DES221 Social Change PowerPoint
DES221 Social Change PowerPoint
COURSE GUIDE
Course Developer:
Lead Developer: ASSOC. PROF. FRANCIS O. ONU
Department of Sociology, Nasarawa State University, Keffi
OBJECTIVES
At the end of the unit, you should be able to;
Understand the concept of colonialism
Explain the impact of colonialism in Nigeria
MAIN CONTENT
CONCEPT OF COLONIALISM
Colonialism means a system which the Europeans adopted in
ruling the colonies of Africa and their benefits. It also means foreign
rule on foreign lands. Colonialism is a practice of domination,
which involves the subjugation of one people to another. The term
colony comes from the Latin word colonus, meaning farmer. This
root reminds us that the practice of colonialism usually involved the
transfer of population to a new territory, where the arrivals lived as
permanent settlers while maintaining political allegiance to their
country of origin.
IMPACT OF COLONIALISM
Negative Impact
Economic impact: The main negative impact on the economy of Nigeria was
slavery. It is true that hundreds of thousands of people were kidnapped and sold
as slaves in the new colonies of the world due to colonization; it was a painful
experience for so many Nigerian families. The second negative effect was the
stealing of Nigeria’s resources. A large amount of resources were exported out of
Nigeria due to colonization. The British Empire and other colonial powers
extracted and sold a lot of unique minerals belonging to the Nigerian people.

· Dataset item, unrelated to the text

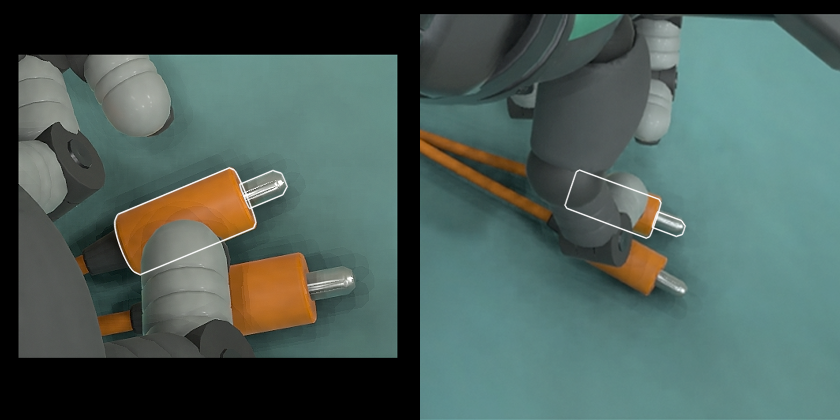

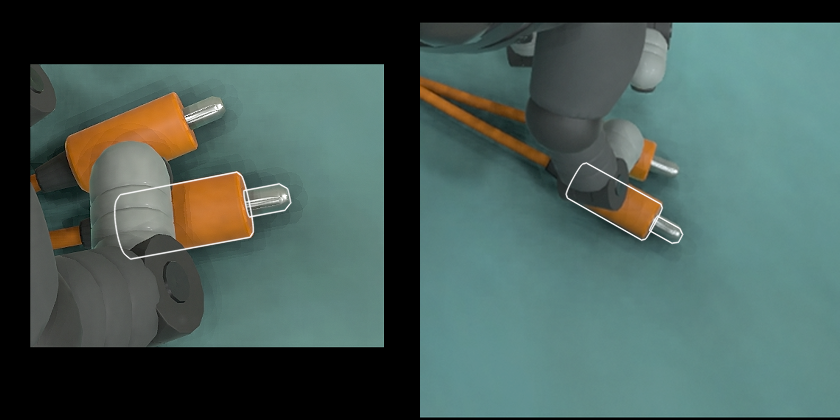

Political impact: The most obvious negative political impact is the dependence
of Nigeria on the Great Britain. Nigeria is one of the commonwealth countries
which were former British colonies ruled by the British government. Some
Nigerians were given the chance to take part in the governance of the country,
however, they held powers that were either too small or completely irrelevant.
The British Governors decided the fate of the nation without consulting the people
of Nigeria.
Technological impact: It is true that Nigeria became more
industrialized because of colonialism; at the same time, it drastically
changed the simple lives of Nigerians at the time. The old
instruments and tools used by Nigerians became irrelevant in the
face of the technology brought by the British Empire. Therefore, the
old technologies got forgotten and seized to exist.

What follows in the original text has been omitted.